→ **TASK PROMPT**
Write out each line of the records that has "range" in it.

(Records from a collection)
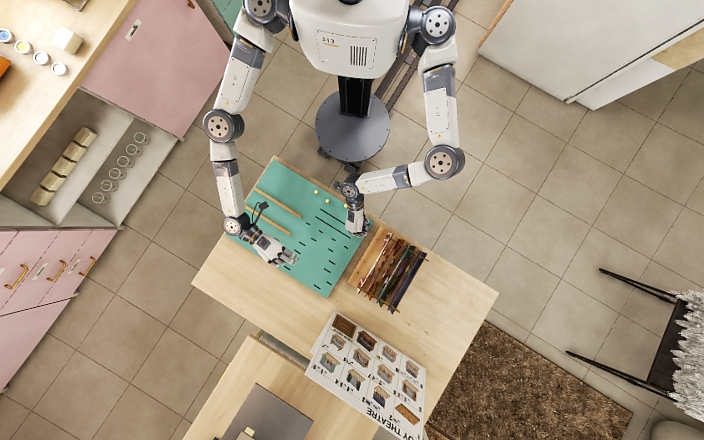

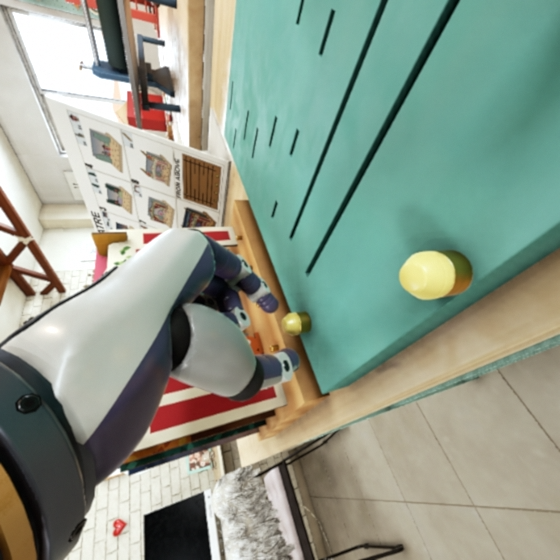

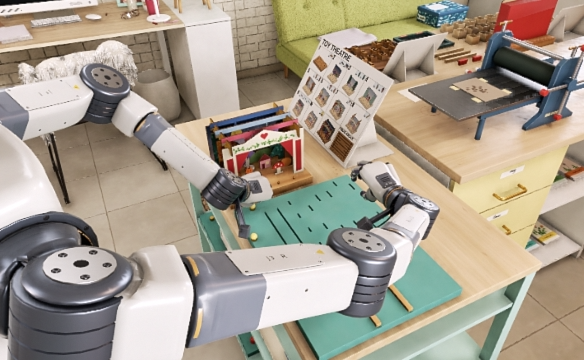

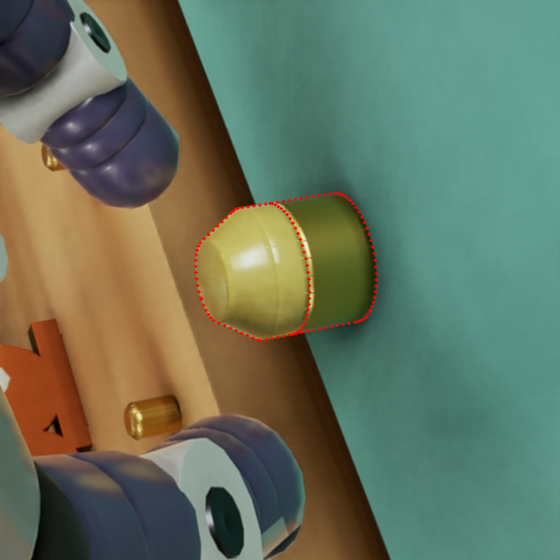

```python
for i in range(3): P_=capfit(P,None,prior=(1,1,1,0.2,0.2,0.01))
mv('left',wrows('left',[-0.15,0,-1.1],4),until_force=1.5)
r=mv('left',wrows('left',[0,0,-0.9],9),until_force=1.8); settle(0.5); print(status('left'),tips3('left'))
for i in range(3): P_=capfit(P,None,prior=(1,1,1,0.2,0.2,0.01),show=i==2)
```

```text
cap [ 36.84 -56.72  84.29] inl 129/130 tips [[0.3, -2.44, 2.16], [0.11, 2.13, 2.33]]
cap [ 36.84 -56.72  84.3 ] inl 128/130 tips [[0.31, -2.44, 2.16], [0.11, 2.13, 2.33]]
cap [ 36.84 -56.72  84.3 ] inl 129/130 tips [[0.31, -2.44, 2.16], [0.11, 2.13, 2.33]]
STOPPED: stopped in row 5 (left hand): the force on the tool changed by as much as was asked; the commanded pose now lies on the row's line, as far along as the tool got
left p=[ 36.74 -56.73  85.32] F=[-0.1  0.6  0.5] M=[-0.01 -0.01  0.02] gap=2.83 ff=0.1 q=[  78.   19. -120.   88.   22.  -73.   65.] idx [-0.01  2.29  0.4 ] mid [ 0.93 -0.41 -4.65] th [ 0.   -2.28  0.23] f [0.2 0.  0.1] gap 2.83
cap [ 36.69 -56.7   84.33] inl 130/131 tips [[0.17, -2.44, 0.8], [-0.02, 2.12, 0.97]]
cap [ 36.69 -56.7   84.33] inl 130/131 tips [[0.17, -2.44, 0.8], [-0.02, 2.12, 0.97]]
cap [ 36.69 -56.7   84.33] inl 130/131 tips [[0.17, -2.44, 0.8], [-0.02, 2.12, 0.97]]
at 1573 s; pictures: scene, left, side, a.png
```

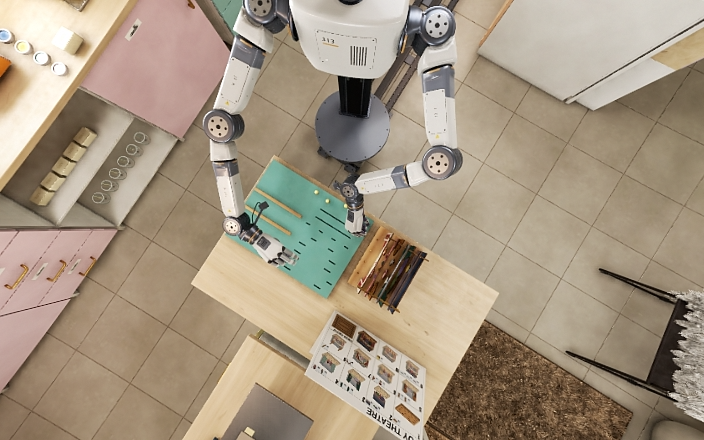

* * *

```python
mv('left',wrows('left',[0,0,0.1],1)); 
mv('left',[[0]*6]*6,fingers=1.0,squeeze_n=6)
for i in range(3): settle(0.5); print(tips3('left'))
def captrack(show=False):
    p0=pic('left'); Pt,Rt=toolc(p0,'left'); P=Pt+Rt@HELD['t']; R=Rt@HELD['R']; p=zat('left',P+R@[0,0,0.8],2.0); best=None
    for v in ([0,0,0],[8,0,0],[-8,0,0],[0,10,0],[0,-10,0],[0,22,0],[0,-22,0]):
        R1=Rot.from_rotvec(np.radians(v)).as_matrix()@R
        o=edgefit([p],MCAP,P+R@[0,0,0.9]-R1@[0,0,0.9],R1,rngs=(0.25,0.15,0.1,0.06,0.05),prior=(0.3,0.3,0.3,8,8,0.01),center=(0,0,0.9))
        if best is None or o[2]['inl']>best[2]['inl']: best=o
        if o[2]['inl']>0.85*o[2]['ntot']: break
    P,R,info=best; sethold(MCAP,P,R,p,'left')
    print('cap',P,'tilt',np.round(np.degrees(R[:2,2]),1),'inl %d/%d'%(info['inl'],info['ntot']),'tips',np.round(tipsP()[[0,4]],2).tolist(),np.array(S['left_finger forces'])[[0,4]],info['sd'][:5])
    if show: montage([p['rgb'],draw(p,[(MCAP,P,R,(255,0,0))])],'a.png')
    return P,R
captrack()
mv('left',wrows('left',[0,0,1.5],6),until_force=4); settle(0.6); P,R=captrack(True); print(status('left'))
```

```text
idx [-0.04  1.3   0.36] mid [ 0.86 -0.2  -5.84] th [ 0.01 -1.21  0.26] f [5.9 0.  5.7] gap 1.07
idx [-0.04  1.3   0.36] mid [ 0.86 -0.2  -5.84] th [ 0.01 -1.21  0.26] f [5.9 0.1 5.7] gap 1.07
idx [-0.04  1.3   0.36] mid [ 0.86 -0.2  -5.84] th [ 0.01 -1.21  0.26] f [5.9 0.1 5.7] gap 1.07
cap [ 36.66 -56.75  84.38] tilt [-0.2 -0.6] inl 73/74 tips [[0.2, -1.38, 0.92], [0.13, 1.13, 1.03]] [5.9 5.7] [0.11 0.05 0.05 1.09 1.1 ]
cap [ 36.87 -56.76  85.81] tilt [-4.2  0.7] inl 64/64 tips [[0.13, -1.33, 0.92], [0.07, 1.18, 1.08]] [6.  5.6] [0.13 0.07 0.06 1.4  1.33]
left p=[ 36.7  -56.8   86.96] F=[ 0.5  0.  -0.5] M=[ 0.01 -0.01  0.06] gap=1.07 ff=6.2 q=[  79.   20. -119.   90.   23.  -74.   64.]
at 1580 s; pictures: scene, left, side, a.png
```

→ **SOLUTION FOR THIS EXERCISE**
for i in range(3): P_=capfit(P,None,prior=(1,1,1,0.2,0.2,0.01))
for i in range(3): P_=capfit(P,None,prior=(1,1,1,0.2,0.2,0.01),show=i==2)
for i in range(3): settle(0.5); print(tips3('left'))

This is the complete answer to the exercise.